今日は十日戎(とおかえびす)なので町内の神社で福笹(吉兆/きっきょう)をいただきました。今の工房から車で30分程のところにある、弟子の頃に毎年師匠と歩いてお参りした神社に通っています。当時の思い出がよみがえり初心に返ります。

製作風景-【棕櫚箒】鬼毛箒(タイシ箒)長柄箒
製作風景-【棕櫚箒】鬼毛箒(タイシ箒)長柄箒

【棕櫚箒】鬼毛(タイシ)7玉長柄箒の玉(束)作り。画像は、各玉に棕櫚箒の構造上重要な部分である「足巻き(あしまき)」をしているところです。白い「引き紐」で仮締めしながら銅線を巻いていきます。
このように引き紐で仮締めしながら手を使って糸や銅線で縛る棕櫚箒の作り方は、江戸時代から変わらないといわれている伝統製法です。

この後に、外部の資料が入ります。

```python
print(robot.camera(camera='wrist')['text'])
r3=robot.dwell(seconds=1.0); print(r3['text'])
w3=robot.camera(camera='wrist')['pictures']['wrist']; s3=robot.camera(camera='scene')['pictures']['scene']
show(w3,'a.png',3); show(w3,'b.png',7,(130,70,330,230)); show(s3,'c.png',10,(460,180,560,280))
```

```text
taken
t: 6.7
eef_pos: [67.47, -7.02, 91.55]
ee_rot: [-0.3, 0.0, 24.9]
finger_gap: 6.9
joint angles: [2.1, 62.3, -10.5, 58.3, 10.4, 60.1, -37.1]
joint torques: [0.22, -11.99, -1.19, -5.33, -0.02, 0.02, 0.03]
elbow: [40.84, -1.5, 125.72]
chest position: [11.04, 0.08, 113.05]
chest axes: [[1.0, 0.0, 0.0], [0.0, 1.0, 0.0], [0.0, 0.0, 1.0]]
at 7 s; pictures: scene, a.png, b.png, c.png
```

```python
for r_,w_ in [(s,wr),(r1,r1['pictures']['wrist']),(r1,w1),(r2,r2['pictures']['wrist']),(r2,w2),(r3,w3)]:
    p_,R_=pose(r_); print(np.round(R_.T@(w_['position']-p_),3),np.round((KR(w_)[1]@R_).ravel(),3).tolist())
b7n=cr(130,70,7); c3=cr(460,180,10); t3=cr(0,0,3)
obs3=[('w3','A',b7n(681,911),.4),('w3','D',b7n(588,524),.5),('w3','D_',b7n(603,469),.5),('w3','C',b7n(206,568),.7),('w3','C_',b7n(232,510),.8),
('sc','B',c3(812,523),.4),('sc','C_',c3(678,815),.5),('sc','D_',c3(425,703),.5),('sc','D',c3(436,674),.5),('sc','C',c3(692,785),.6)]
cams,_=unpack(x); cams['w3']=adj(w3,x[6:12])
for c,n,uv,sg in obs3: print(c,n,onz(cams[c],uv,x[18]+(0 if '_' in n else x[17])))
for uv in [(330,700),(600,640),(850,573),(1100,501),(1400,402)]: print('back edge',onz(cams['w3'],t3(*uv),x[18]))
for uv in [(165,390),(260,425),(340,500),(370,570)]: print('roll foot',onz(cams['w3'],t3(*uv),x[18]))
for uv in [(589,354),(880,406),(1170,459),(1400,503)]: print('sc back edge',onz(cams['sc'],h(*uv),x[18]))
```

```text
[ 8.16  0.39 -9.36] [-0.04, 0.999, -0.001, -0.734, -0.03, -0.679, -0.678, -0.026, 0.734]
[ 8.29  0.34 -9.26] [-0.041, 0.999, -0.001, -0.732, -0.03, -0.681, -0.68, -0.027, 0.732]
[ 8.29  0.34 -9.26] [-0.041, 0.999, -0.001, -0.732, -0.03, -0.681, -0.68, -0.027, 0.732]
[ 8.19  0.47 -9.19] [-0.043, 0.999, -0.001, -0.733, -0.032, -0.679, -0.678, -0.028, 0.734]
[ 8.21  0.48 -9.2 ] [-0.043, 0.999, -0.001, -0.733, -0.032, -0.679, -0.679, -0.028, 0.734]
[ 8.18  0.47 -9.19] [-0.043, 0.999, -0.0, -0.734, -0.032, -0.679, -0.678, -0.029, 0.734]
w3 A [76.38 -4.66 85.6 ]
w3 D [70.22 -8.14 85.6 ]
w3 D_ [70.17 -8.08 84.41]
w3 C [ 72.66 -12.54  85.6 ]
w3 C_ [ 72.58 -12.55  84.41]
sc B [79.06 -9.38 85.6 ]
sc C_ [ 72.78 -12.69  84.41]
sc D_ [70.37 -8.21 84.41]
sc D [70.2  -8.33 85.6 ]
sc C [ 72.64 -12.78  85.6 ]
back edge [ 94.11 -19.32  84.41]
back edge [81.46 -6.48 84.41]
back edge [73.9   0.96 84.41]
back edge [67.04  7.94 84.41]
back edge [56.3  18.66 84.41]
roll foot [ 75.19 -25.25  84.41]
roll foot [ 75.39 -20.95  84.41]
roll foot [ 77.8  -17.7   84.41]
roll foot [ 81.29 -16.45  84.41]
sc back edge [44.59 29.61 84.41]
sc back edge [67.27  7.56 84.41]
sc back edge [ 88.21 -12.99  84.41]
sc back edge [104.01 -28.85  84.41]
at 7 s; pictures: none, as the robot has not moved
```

しかし近年よく見かける棕櫚箒や棕櫚ブラシ類は、引き紐を使わない「直締め(じかじめ)」といわれる作り方をするのが多数派のようです。直締め法も手を使うのは同じなのですが、手で直接糸や銅線を持つのではなく、ペンチで銅線等を引いて巻き締めていきます。ペンチを使うので手にかかる負担が軽減でき、かつ強く引けるのが利点です。欠点は、手を使って締める製法なら可能な細かく正確な造作が出来ない事と、ペンチで挟んだ部分の銅線が傷付き切れやすくなったり錆びやすくなるので製造時に注意が必要という事です。直締め法は、シンプルな形状で頑丈さが求められる棕櫚小箒・ブラシ類(棒束子・キリワラなど)などを作るのに適しています。

私の師匠は、鬼毛箒は全行程を、皮箒はほぼ全行程を引き紐を使った伝統製法のみでおこなっており、棕櫚皮箒については表からは見えない芯材の一部のみは直締めをしていました。私は今のところ全行程を引き紐を使った製法のみでおこなっています。